Recientemente, observé un panorama poco alentador, en las primeras horas de la mañana, y creo que, en nuestro país, hay cosas que deben volver a lo que eran antes, que hagan el papel para el que fueron creadas.
A las siete de la mañana una patrulla de la Dirección General de Transporte y Tránsito Terrestre (Digesett), recogiendo a los motociclistas como si fueran una amenaza nacional.
Nosotros constantemente criticamos el accionar de motociclistas, por la forma temeraria de manejar, pero los que salen antes de las 7:00 AM y después de esta hora de sus casas, son personas trabajadoras, en la mayoría de los casos, mensajeros de empresas.
En esa redada observé a dos patrullas motorizadas de la Digesett que actuaban como “avanzadas”, un camión de los que usa la Dirección General de Migración (DGM) para transportar a los extranjeros ilegales y una camioneta de la Policía Nacional.
Y lo malo no es que hagan las redadas, en caso de que estén buscando un objetivo específico, el caso es que como si se tratara de un atraco, despojan la motocicleta de su propietario y sin buscar documentos, sin pedir nada, lo montan en el camión, como si fuera un delincuente, y estoy seguro que algunos de los miembros de esas patrullas son más malhechor, más delincuente que el que llevan detenido.
Es un maltrato constante al hombre de trabajo, veo, en algunos casos, que se está empujando a hombres de trabajo a delinquir, porque en vez de protegerlos, son reprimidos.

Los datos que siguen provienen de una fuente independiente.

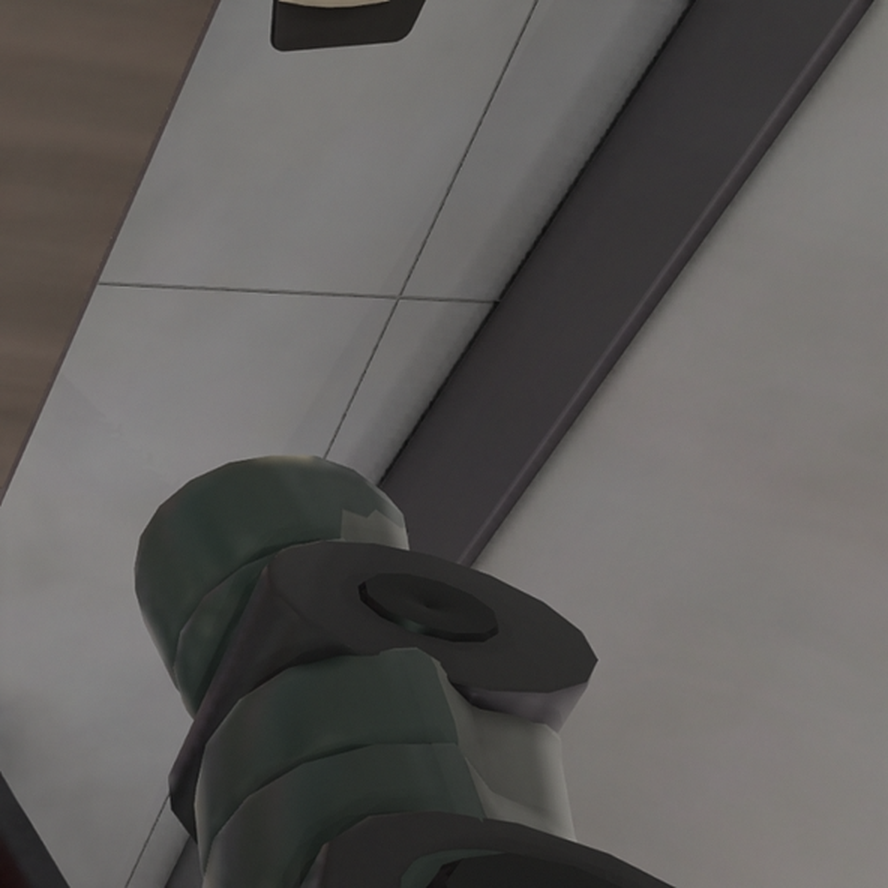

Hemos visto en las redes sociales muchos casos, donde el motociclista es detenido, y sin mediar palabras, lo despojan de la motocicleta y se las llevan. No les preguntan si tiene documentos. El motorista no sabe las razones de por qué se lo llevan, ya que tienen sus papeles en orden.
Esa acción conlleva un gasto para un pobre hombre, un mensajero que no anda con un peso, pero que muchas veces, tampoco dejó nada para la comida de su casa.
Esa acción de la Digesett da impotencia, da rabia. Es el momento cuando a un hombre, sin importar lo armado que esté el agente o las agentes, se le olvida y puede pasar muchas desgracias, pero al parecer a las autoridades nada de eso le importa, solo la multa que debe pagar el pobre mensajero o empleado que no gana para comprar un vehículo de cuatro gomas y se le esconde al pago de pasajes con una motocicleta.
La Digesett, es convertida en recolectora de dinero, y no fue creada para eso. Fue creada para organizar el tránsito, para ayudar al conductor, para evitar que el chofer se meta en vía contraria por desconocimiento, pase el semáforo en rojo.
En fin, la Digesett fue creada para evitar que el conductor viole la ley de Tránsito, pero ahora es lo contrario, ahora se esconden y hasta te provocan para que violes la Ley, porque lo que les interesa es ponerte la multa.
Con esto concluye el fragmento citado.